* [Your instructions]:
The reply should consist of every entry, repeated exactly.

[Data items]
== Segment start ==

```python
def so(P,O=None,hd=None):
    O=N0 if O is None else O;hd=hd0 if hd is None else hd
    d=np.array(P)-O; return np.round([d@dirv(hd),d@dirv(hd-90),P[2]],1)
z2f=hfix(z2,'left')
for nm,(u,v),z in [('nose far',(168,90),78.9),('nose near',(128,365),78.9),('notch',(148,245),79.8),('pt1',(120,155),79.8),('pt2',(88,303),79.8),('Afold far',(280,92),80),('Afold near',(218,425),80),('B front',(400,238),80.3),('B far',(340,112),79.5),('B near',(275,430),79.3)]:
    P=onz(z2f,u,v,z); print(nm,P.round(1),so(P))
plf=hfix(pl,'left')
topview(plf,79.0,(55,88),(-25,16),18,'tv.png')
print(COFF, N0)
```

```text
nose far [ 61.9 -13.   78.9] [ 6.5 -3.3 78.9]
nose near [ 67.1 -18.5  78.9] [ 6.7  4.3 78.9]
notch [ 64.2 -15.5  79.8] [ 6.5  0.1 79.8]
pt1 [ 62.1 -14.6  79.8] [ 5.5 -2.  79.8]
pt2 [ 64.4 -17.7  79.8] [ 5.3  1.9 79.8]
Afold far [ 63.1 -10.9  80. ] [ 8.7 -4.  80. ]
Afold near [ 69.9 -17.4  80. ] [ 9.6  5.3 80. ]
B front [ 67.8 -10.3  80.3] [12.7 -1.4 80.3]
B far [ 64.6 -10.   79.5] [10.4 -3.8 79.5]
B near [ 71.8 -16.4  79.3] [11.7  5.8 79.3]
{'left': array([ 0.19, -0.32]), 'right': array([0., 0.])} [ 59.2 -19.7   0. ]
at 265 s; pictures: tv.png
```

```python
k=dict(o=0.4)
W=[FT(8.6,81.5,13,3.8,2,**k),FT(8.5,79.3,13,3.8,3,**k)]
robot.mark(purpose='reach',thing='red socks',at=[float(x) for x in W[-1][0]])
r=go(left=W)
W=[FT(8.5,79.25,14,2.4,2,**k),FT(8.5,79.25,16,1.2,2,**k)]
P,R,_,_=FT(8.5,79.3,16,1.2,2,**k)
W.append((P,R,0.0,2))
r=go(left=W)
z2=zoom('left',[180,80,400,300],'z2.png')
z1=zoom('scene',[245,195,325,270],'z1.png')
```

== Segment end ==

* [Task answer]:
```python
def so(P,O=None,hd=None):
    O=N0 if O is None else O;hd=hd0 if hd is None else hd
    d=np.array(P)-O; return np.round([d@dirv(hd),d@dirv(hd-90),P[2]],1)
z2f=hfix(z2,'left')
for nm,(u,v),z in [('nose far',(168,90),78.9),('nose near',(128,365),78.9),('notch',(148,245),79.8),('pt1',(120,155),79.8),('pt2',(88,303),79.8),('Afold far',(280,92),80),('Afold near',(218,425),80),('B front',(400,238),80.3),('B far',(340,112),79.5),('B near',(275,430),79.3)]:
    P=onz(z2f,u,v,z); print(nm,P.round(1),so(P))
plf=hfix(pl,'left')
topview(plf,79.0,(55,88),(-25,16),18,'tv.png')
print(COFF, N0)
```

```text
nose far [ 61.9 -13.   78.9] [ 6.5 -3.3 78.9]
nose near [ 67.1 -18.5  78.9] [ 6.7  4.3 78.9]
notch [ 64.2 -15.5  79.8] [ 6.5  0.1 79.8]
pt1 [ 62.1 -14.6  79.8] [ 5.5 -2.  79.8]
pt2 [ 64.4 -17.7  79.8] [ 5.3  1.9 79.8]
Afold far [ 63.1 -10.9  80. ] [ 8.7 -4.  80. ]
Afold near [ 69.9 -17.4  80. ] [ 9.6  5.3 80. ]
B front [ 67.8 -10.3  80.3] [12.7 -1.4 80.3]
B far [ 64.6 -10.   79.5] [10.4 -3.8 79.5]
B near [ 71.8 -16.4  79.3] [11.7  5.8 79.3]
{'left': array([ 0.19, -0.32]), 'right': array([0., 0.])} [ 59.2 -19.7   0. ]
at 265 s; pictures: tv.png
```

```python
k=dict(o=0.4)
W=[FT(8.6,81.5,13,3.8,2,**k),FT(8.5,79.3,13,3.8,3,**k)]
robot.mark(purpose='reach',thing='red socks',at=[float(x) for x in W[-1][0]])
r=go(left=W)
W=[FT(8.5,79.25,14,2.4,2,**k),FT(8.5,79.25,16,1.2,2,**k)]
P,R,_,_=FT(8.5,79.3,16,1.2,2,**k)
W.append((P,R,0.0,2))
r=go(left=W)
z2=zoom('left',[180,80,400,300],'z2.png')
z1=zoom('scene',[245,195,325,270],'z1.png')
```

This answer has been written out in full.